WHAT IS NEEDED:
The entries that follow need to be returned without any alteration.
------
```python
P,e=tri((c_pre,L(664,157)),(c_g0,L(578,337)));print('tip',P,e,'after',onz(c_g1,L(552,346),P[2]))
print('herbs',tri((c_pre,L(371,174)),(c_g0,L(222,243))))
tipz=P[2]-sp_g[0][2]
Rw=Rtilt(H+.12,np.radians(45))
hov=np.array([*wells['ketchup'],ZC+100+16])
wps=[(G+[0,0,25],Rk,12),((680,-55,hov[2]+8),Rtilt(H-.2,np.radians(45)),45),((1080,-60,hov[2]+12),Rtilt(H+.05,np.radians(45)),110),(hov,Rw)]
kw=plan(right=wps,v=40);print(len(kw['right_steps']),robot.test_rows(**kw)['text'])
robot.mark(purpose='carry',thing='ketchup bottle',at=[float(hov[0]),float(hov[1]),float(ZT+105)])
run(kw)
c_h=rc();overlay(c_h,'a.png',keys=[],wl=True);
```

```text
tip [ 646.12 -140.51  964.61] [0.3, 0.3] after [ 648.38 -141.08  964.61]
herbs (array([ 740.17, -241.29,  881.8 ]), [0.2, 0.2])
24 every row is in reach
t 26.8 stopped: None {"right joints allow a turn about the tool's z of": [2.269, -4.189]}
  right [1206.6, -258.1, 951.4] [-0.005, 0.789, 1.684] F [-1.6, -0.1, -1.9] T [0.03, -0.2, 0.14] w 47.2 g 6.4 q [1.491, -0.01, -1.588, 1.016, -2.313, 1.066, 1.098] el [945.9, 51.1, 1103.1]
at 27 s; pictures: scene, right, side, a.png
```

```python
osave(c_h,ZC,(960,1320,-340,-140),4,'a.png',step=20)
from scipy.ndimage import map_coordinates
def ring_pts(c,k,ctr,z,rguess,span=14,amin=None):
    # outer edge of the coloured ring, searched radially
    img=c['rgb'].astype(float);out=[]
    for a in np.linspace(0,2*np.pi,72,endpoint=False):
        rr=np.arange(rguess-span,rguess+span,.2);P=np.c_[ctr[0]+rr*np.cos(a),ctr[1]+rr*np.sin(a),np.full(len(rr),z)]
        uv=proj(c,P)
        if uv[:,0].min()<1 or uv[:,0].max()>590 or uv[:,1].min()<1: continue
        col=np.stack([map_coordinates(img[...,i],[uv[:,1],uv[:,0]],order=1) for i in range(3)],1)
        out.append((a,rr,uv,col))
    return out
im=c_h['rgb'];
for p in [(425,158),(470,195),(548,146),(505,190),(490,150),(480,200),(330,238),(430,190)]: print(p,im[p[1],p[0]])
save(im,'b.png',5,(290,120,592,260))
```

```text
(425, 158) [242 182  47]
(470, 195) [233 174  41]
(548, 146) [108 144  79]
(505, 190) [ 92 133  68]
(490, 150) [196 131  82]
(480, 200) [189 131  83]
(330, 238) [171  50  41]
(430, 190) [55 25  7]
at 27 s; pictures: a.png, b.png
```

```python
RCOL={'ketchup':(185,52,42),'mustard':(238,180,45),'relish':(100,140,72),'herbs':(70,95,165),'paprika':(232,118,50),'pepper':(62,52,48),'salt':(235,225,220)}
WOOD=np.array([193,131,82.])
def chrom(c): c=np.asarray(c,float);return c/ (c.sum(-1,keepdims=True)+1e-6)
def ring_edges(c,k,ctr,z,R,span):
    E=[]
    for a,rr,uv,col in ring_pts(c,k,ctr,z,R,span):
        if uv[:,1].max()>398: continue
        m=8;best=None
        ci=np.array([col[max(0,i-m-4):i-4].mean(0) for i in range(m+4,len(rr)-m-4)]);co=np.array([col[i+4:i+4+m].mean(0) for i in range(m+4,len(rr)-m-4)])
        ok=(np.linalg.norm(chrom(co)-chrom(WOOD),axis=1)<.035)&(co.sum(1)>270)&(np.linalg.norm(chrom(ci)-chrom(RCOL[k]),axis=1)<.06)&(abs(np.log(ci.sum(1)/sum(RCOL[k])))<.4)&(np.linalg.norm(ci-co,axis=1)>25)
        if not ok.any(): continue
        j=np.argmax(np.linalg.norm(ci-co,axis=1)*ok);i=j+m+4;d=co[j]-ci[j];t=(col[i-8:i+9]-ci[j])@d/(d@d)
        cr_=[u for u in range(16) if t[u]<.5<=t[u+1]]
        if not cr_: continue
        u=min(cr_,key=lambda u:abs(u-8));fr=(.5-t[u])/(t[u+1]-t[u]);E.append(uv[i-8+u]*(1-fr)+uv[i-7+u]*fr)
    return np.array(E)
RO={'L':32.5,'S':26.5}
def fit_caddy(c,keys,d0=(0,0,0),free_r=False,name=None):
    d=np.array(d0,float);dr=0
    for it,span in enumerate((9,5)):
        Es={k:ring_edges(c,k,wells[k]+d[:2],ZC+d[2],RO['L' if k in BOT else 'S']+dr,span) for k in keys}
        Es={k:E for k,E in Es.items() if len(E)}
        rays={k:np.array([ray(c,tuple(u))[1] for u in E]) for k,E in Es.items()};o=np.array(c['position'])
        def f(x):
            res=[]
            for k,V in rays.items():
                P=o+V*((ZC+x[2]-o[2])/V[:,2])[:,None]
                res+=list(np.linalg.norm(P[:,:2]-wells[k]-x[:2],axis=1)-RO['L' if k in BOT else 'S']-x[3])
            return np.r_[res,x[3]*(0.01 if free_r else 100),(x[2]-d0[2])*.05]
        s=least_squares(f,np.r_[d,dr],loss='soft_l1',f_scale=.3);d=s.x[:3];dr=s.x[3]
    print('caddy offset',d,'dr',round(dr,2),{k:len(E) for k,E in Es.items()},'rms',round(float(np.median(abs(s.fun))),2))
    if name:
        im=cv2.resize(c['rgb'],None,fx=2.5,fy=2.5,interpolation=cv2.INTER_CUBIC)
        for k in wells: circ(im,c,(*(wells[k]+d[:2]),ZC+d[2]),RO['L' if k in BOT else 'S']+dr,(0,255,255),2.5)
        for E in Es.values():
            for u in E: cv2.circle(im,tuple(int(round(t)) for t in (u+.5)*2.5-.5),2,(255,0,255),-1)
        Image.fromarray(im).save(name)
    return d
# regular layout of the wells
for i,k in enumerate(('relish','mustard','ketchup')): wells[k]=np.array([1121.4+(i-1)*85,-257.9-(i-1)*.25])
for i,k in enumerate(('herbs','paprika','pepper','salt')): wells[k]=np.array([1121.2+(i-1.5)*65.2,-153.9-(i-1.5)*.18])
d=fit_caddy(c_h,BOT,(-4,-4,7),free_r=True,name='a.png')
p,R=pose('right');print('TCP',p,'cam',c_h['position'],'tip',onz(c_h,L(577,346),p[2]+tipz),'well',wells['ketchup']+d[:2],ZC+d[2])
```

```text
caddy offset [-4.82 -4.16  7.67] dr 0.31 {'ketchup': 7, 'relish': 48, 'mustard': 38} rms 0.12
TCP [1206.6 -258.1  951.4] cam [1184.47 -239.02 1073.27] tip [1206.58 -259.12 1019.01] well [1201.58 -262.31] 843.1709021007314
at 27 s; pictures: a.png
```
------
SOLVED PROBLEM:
```python
P,e=tri((c_pre,L(664,157)),(c_g0,L(578,337)));print('tip',P,e,'after',onz(c_g1,L(552,346),P[2]))
print('herbs',tri((c_pre,L(371,174)),(c_g0,L(222,243))))
tipz=P[2]-sp_g[0][2]
Rw=Rtilt(H+.12,np.radians(45))
hov=np.array([*wells['ketchup'],ZC+100+16])
wps=[(G+[0,0,25],Rk,12),((680,-55,hov[2]+8),Rtilt(H-.2,np.radians(45)),45),((1080,-60,hov[2]+12),Rtilt(H+.05,np.radians(45)),110),(hov,Rw)]
kw=plan(right=wps,v=40);print(len(kw['right_steps']),robot.test_rows(**kw)['text'])
robot.mark(purpose='carry',thing='ketchup bottle',at=[float(hov[0]),float(hov[1]),float(ZT+105)])
run(kw)
c_h=rc();overlay(c_h,'a.png',keys=[],wl=True);
```

```text
tip [ 646.12 -140.51  964.61] [0.3, 0.3] after [ 648.38 -141.08  964.61]
herbs (array([ 740.17, -241.29,  881.8 ]), [0.2, 0.2])
24 every row is in reach
t 26.8 stopped: None {"right joints allow a turn about the tool's z of": [2.269, -4.189]}
  right [1206.6, -258.1, 951.4] [-0.005, 0.789, 1.684] F [-1.6, -0.1, -1.9] T [0.03, -0.2, 0.14] w 47.2 g 6.4 q [1.491, -0.01, -1.588, 1.016, -2.313, 1.066, 1.098] el [945.9, 51.1, 1103.1]
at 27 s; pictures: scene, right, side, a.png
```

```python
osave(c_h,ZC,(960,1320,-340,-140),4,'a.png',step=20)
from scipy.ndimage import map_coordinates
def ring_pts(c,k,ctr,z,rguess,span=14,amin=None):
    # outer edge of the coloured ring, searched radially
    img=c['rgb'].astype(float);out=[]
    for a in np.linspace(0,2*np.pi,72,endpoint=False):
        rr=np.arange(rguess-span,rguess+span,.2);P=np.c_[ctr[0]+rr*np.cos(a),ctr[1]+rr*np.sin(a),np.full(len(rr),z)]
        uv=proj(c,P)
        if uv[:,0].min()<1 or uv[:,0].max()>590 or uv[:,1].min()<1: continue
        col=np.stack([map_coordinates(img[...,i],[uv[:,1],uv[:,0]],order=1) for i in range(3)],1)
        out.append((a,rr,uv,col))
    return out
im=c_h['rgb'];
for p in [(425,158),(470,195),(548,146),(505,190),(490,150),(480,200),(330,238),(430,190)]: print(p,im[p[1],p[0]])
save(im,'b.png',5,(290,120,592,260))
```

```text
(425, 158) [242 182  47]
(470, 195) [233 174  41]
(548, 146) [108 144  79]
(505, 190) [ 92 133  68]
(490, 150) [196 131  82]
(480, 200) [189 131  83]
(330, 238) [171  50  41]
(430, 190) [55 25  7]
at 27 s; pictures: a.png, b.png
```

```python
RCOL={'ketchup':(185,52,42),'mustard':(238,180,45),'relish':(100,140,72),'herbs':(70,95,165),'paprika':(232,118,50),'pepper':(62,52,48),'salt':(235,225,220)}
WOOD=np.array([193,131,82.])
def chrom(c): c=np.asarray(c,float);return c/ (c.sum(-1,keepdims=True)+1e-6)
def ring_edges(c,k,ctr,z,R,span):
    E=[]
    for a,rr,uv,col in ring_pts(c,k,ctr,z,R,span):
        if uv[:,1].max()>398: continue
        m=8;best=None
        ci=np.array([col[max(0,i-m-4):i-4].mean(0) for i in range(m+4,len(rr)-m-4)]);co=np.array([col[i+4:i+4+m].mean(0) for i in range(m+4,len(rr)-m-4)])
        ok=(np.linalg.norm(chrom(co)-chrom(WOOD),axis=1)<.035)&(co.sum(1)>270)&(np.linalg.norm(chrom(ci)-chrom(RCOL[k]),axis=1)<.06)&(abs(np.log(ci.sum(1)/sum(RCOL[k])))<.4)&(np.linalg.norm(ci-co,axis=1)>25)
        if not ok.any(): continue
        j=np.argmax(np.linalg.norm(ci-co,axis=1)*ok);i=j+m+4;d=co[j]-ci[j];t=(col[i-8:i+9]-ci[j])@d/(d@d)
        cr_=[u for u in range(16) if t[u]<.5<=t[u+1]]
        if not cr_: continue
        u=min(cr_,key=lambda u:abs(u-8));fr=(.5-t[u])/(t[u+1]-t[u]);E.append(uv[i-8+u]*(1-fr)+uv[i-7+u]*fr)
    return np.array(E)
RO={'L':32.5,'S':26.5}
def fit_caddy(c,keys,d0=(0,0,0),free_r=False,name=None):
    d=np.array(d0,float);dr=0
    for it,span in enumerate((9,5)):
        Es={k:ring_edges(c,k,wells[k]+d[:2],ZC+d[2],RO['L' if k in BOT else 'S']+dr,span) for k in keys}
        Es={k:E for k,E in Es.items() if len(E)}
        rays={k:np.array([ray(c,tuple(u))[1] for u in E]) for k,E in Es.items()};o=np.array(c['position'])
        def f(x):
            res=[]
            for k,V in rays.items():
                P=o+V*((ZC+x[2]-o[2])/V[:,2])[:,None]
                res+=list(np.linalg.norm(P[:,:2]-wells[k]-x[:2],axis=1)-RO['L' if k in BOT else 'S']-x[3])
            return np.r_[res,x[3]*(0.01 if free_r else 100),(x[2]-d0[2])*.05]
        s=least_squares(f,np.r_[d,dr],loss='soft_l1',f_scale=.3);d=s.x[:3];dr=s.x[3]
    print('caddy offset',d,'dr',round(dr,2),{k:len(E) for k,E in Es.items()},'rms',round(float(np.median(abs(s.fun))),2))
    if name:
        im=cv2.resize(c['rgb'],None,fx=2.5,fy=2.5,interpolation=cv2.INTER_CUBIC)
        for k in wells: circ(im,c,(*(wells[k]+d[:2]),ZC+d[2]),RO['L' if k in BOT else 'S']+dr,(0,255,255),2.5)
        for E in Es.values():
            for u in E: cv2.circle(im,tuple(int(round(t)) for t in (u+.5)*2.5-.5),2,(255,0,255),-1)
        Image.fromarray(im).save(name)
    return d
# regular layout of the wells
for i,k in enumerate(('relish','mustard','ketchup')): wells[k]=np.array([1121.4+(i-1)*85,-257.9-(i-1)*.25])
for i,k in enumerate(('herbs','paprika','pepper','salt')): wells[k]=np.array([1121.2+(i-1.5)*65.2,-153.9-(i-1.5)*.18])
d=fit_caddy(c_h,BOT,(-4,-4,7),free_r=True,name='a.png')
p,R=pose('right');print('TCP',p,'cam',c_h['position'],'tip',onz(c_h,L(577,346),p[2]+tipz),'well',wells['ketchup']+d[:2],ZC+d[2])
```

```text
caddy offset [-4.82 -4.16  7.67] dr 0.31 {'ketchup': 7, 'relish': 48, 'mustard': 38} rms 0.12
TCP [1206.6 -258.1  951.4] cam [1184.47 -239.02 1073.27] tip [1206.58 -259.12 1019.01] well [1201.58 -262.31] 843.1709021007314
at 27 s; pictures: a.png
```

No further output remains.